Full Circle - Loreena McKennitt
Caminhou com passos inseguros, a princípio, porque não conhecia o caminho e não sabia muito bem onde deveria, poderia ou queria chegar. A paisagem onírica à volta inebriava, com seu cheiro verde de barro molhado. Caminho estreito, por entre as folhas e árvores compridas, da idade do universo e da criação, ásperas de sabedoria. Formavam um arco quase fechado, fazendo com que os raios de sol penetrassem suaves e fragmentados. O vestido branco tocava de leve o chão, como se voasse, e esvoaçava às costas, como se deixasse um rastro de sombra clara. Os cabelos, de um castanho escuro, quase preto, voavam ao doce sabor da brisa, ondulados e cheios, contrastando com a pele alva, cor-de-neve. Os olhos escuros atentos e sonolentos. Atentos, como num sonho misteriosamente atrativo... sonolentos como que embriagados. Seguia em frente. Os pés descalços, tocando a terra. Ouvia ao longe uma corrente d’água e podia sentir, sem ver, a sua pureza.
Caminhou, deleitando-se. Todos os sentidos em alerta. Sentia a brisa acariciar-lhe a face e os cabelos. Sentia o cheiro verde-amadeirado. Ouvia todos os sons vívidos, suaves, ásperos, sutis e agudos, repletos de vida e história. Via como se mergulhasse... via, como se voasse... via, como se tivesse acabado de nascer. Via, como se pudesse absorver tudo a sua volta. Via, como se quisesse sentir, cheirar e ouvir com os olhos. Via, como se olhasse. Apenas não falava, porque palavras não eram capazes de traduzir o que gostaria, nem tampouco eram necessárias. Comunicava-se, expressava-se, perfeitamente, com tudo ao redor, sem palavras.
Seguia. Mais alguns passos, agora, já firmes.

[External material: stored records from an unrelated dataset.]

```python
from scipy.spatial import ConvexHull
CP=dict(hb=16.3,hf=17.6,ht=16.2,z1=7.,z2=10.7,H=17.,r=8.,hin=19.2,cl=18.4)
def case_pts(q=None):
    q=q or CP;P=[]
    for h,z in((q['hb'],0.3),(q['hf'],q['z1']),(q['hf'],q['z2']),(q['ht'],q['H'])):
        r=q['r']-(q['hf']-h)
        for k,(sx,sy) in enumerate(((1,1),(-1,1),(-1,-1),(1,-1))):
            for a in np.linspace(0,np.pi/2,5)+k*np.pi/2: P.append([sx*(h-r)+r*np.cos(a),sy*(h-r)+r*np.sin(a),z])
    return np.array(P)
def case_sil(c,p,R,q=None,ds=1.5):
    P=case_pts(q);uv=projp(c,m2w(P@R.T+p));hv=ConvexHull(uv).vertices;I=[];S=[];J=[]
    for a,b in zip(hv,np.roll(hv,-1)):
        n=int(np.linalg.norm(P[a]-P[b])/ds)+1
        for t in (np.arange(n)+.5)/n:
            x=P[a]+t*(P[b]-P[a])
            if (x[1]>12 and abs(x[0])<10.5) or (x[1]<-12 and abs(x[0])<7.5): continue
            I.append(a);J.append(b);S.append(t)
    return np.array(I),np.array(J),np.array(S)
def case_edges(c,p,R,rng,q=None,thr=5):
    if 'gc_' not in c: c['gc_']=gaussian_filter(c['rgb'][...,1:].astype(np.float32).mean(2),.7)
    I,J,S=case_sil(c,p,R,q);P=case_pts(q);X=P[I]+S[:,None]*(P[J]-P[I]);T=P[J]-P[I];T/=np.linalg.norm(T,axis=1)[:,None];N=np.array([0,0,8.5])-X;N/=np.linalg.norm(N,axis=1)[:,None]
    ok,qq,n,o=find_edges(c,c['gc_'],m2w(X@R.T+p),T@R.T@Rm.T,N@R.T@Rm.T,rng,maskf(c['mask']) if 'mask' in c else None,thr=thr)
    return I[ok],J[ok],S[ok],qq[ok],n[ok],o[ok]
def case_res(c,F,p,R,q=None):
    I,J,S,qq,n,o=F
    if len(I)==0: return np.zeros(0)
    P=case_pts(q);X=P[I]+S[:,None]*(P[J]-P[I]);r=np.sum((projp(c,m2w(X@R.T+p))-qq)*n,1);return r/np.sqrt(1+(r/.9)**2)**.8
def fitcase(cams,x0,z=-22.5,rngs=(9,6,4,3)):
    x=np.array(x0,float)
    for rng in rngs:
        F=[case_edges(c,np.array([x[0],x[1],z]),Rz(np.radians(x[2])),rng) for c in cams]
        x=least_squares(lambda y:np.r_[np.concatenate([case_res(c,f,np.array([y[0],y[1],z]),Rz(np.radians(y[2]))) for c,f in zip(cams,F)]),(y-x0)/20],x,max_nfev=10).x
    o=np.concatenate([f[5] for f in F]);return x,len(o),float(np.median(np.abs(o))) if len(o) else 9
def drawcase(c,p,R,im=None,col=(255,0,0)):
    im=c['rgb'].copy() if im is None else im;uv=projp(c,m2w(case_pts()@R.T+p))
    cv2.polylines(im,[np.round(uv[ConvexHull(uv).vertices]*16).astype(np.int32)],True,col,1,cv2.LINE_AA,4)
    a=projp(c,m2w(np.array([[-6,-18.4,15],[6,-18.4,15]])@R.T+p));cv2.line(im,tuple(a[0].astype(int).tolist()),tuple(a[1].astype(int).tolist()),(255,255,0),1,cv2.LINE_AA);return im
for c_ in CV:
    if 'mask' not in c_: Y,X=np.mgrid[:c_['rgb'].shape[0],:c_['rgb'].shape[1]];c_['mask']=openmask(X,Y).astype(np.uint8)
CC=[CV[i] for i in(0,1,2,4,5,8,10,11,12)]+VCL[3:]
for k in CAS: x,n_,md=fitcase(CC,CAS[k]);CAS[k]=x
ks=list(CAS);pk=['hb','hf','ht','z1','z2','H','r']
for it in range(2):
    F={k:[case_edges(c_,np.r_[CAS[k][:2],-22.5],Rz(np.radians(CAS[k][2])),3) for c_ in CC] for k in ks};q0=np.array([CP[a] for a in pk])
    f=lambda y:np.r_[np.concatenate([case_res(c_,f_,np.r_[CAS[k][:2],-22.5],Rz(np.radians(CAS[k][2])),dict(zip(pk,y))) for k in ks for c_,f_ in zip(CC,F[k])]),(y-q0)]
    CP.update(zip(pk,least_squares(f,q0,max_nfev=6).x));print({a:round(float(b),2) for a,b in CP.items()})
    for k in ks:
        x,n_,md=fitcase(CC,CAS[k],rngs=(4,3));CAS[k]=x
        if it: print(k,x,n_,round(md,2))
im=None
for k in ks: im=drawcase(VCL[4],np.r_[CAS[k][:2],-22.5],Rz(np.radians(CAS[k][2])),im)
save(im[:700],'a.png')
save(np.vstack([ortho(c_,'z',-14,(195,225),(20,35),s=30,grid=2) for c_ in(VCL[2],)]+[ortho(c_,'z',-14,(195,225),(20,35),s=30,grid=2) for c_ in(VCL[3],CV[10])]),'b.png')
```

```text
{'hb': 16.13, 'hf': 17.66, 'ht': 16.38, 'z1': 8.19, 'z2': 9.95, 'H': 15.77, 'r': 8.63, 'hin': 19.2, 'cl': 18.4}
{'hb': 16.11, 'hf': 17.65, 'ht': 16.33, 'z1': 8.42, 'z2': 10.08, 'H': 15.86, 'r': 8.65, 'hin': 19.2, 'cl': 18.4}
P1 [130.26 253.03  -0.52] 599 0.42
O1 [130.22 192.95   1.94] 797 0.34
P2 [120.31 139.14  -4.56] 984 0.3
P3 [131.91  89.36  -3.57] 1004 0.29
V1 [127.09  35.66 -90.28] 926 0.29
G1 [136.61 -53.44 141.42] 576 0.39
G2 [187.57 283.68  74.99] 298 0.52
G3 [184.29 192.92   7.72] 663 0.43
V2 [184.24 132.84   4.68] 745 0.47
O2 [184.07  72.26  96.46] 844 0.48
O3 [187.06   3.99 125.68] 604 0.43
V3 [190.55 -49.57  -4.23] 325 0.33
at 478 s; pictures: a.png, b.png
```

Sabia, mesmo sem conhecer e poder precisar bem ao certo, o que lhe aguardava.
As folhas de alguns arbustos mais altos tentavam bloquear o caminho, mas seguia. Um pedaço do vestido branco ficou, como de lembrança do caminho por onde passara. A correnteza que se seguia adiante, longe das vistas, já estava mais audível. Podia ouvir e distinguir outros e novos sons, conhecidos e desconhecidos. Dentre eles... um som humano.
Virou à direita, seguiu. Passou por algumas pedras. Subiu, desceu. Machucou os pés. Mas andar era sempre um alívio. Sempre. Caminhar, lavar a alma, elevar-se. Mergulhar.

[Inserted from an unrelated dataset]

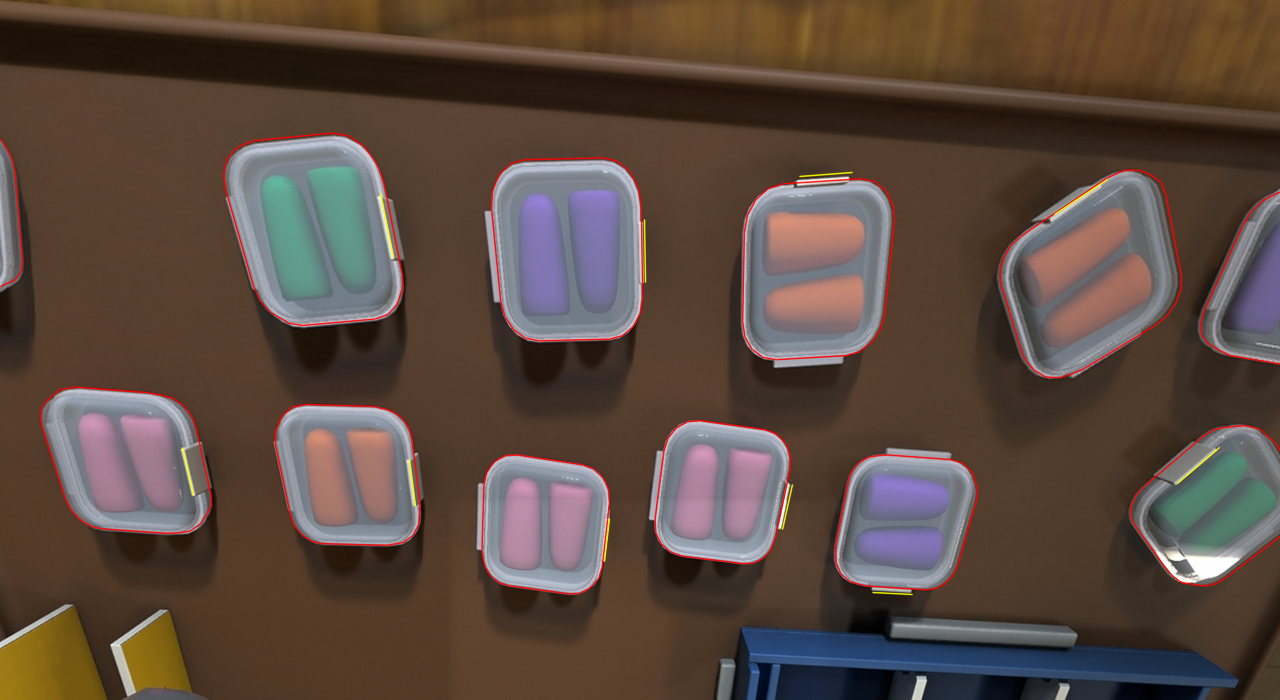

Desceu por entre as pedras. Uma pequena e belíssima gruta, no coração da floresta. Água límpida, azul-cristal, resplandecia e parecia iluminar tudo à volta. Na extremidade oposta uma nascente. A pequena correnteza, pensou. Desceu um pouco mais e aproximou-se do pequeno lago que se formava, sereno. Viu a sua silhueta refletida na água cristalina, quase firme.
Sentou-se.
Aproximou o rosto da água e tentou tocar o seu reflexo. A silhueta se desfez ao toque. A água parecia ainda mais fluida, como que feita da mesma matéria-prima do sonho. Evaporou-se e, ao seguir o seu vapor com os olhos surpresos, viu ao longe o que produzia o som humano.

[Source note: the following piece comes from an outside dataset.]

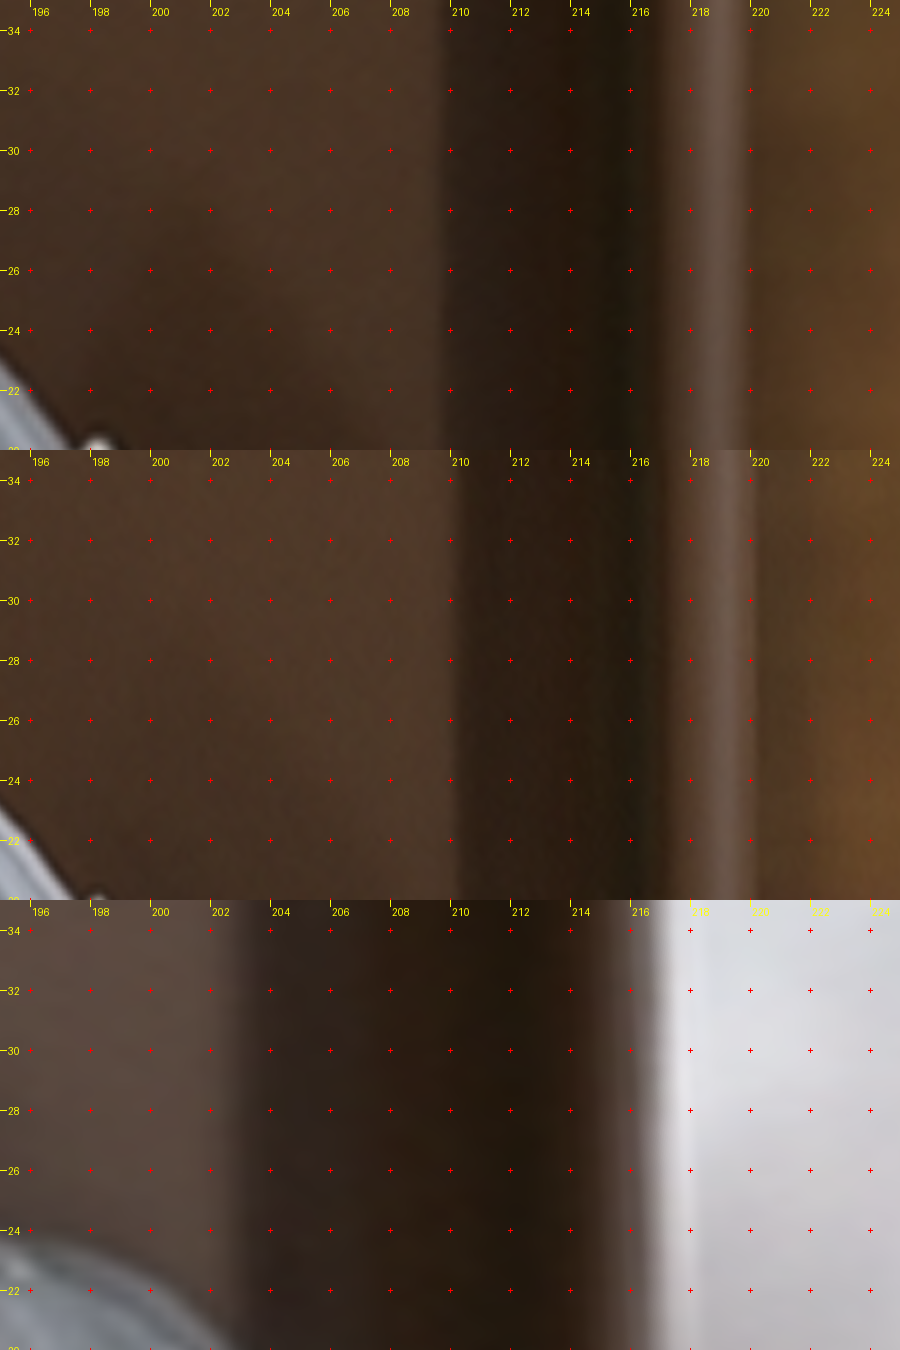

Ele tocava a sua gaita calmamente, sentado do outro lado da margem, entre as sombras da gruta e o brilho-azul do lago. Absorto em sua música. Cabelos longos, escuros, presos. Olhos baixos.
No momento em que a brisa-esfumaçada do lago virgem subiu ao toque dela, seus olhos se cruzaram. Surpresa nos dela, serenidade nos dele. Ele a estava aguardando. Ela chegara, mas era preciso mergulhar e voltar para que conversassem.
A superfície líquida da água tornou-se gelatinosa, de repente. Prendeu-a. Puxou-a.
Um pequeno grito.
Uma troca de olhares rápida.
Um clamor nos olhos dela.
Um olhar confiante vindo dele.
Um mergulho para dentro de si. Ao encontro de si. Ela sabia. Era isso que a esperava. Só não sabia como. Para dentro do reflexo, sim, por que não?
***
Ela partira por um momento. Ele a esperaria. Só poderia conhecê-lo se conhecesse a si mesma. Conhece-te a ti mesmo. Ele aguardaria. Voltara à gaita. Uma música suave e repleta de história. Um mantra.
***
Toda a imagem se desfez como se acordássemos... até que ela esteja de volta... por detrás do véu... da longa jornada.